Potiche, si diceva. Dunque: il film è una commedia che fa ridere, per cui si può dire centri pienamente l'obiettivo. La questione che mi mette la pulce del sospetto, però, è proprio il perché faccia così ridere. O meglio, il perché il pubblico (io compreso, s'intende) accetti di ridere. E allora la cosa diventa interessante. Perché Potiche è una commedia vintage ambientata negli anni 70 e girata con lo stile del cinema commerciale francese del tempo: c'è tutto quello che ci si aspetta di vedere, dallo split screen alla musica swing leggera leggera, dai colori sgargianti ai primissimi piani totalmente stranianti, dalle acconciature ai costumi. Tutto. C'è come una patina, una confezione che fa credere prima al dispositivo e poi alle battute: si ride perché c'è la cornice kitch e camp, che fa passare battute intelligenti e battute idiote come parte di un sistema più ampio. La risata, insomma, è un po' imbastardita, nasce da un sospetto, dalla malfidenza e dalla sospensione del dubbio di fronte alla natura delle immagini.
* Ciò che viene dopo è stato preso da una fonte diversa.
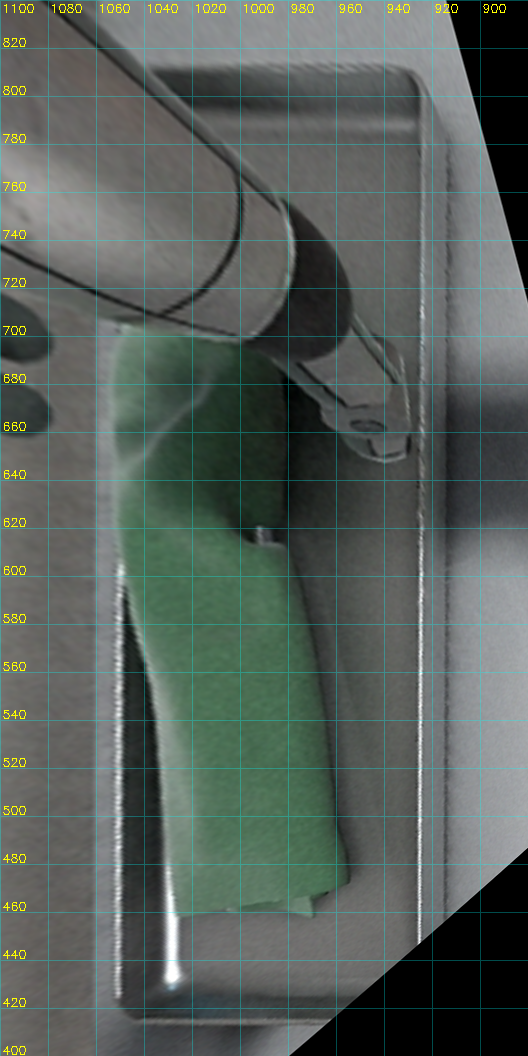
Fin qui non ci sarebbe nulla di male, ma Ozon, che scemo non è, a un certo punto del film, una volta che ha conquistato lo spettatore, comincia a spacciare idee che proprio così kitch e volutamente stupidotte non sono. Tipo che i ricchi possono governare un paese, che se uno migliora le sorti di un'azienza non che può che migliorare anche quello di uno stato, che se è una donna è forte e volitiva in famiglia, allora può esserlo anche nella sfera pubblica. Non vi ricorda niente, tutto ciò? Non vi sembra che l'abbiamo già vissuto? Che lo stiamo ancora vivendo?
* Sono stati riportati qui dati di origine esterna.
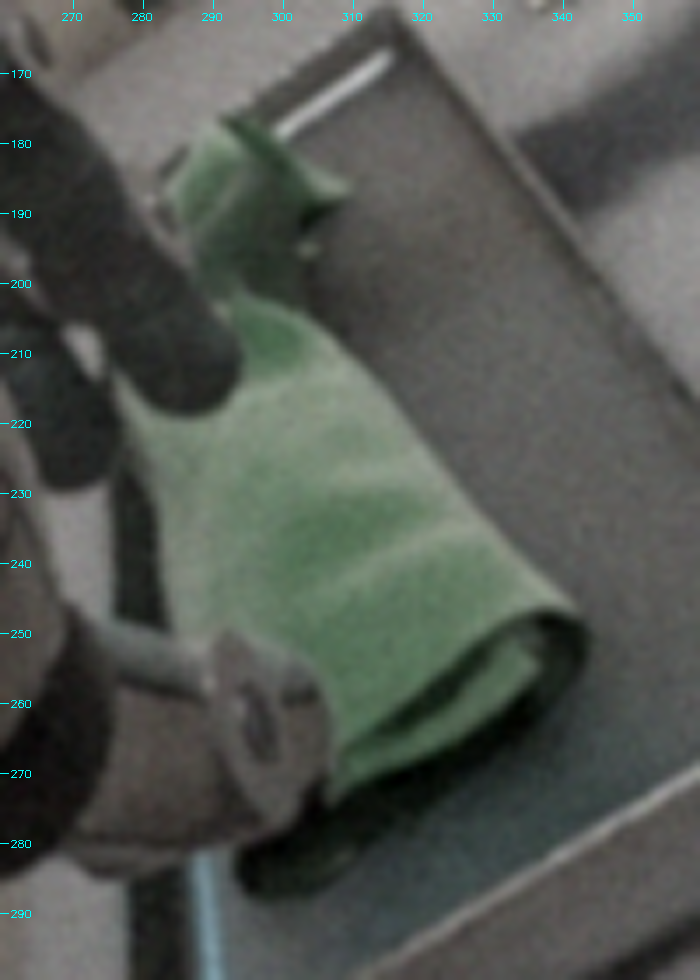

Il cuore è con la protagonista, certo: ma non è che in questo caso la risata funzioni da fumo negli occhi? E non è strano che per credere alle immagini si debba prima far capire che si sta prendendo un giro una tradizione, che si prendono le distanza dal proprio stesso film? Ecco un film pericoloso, a mio modo di vedere: fa ridere, ma a volerlo prendere sul serio, la risata fa venire la pelle d'oca.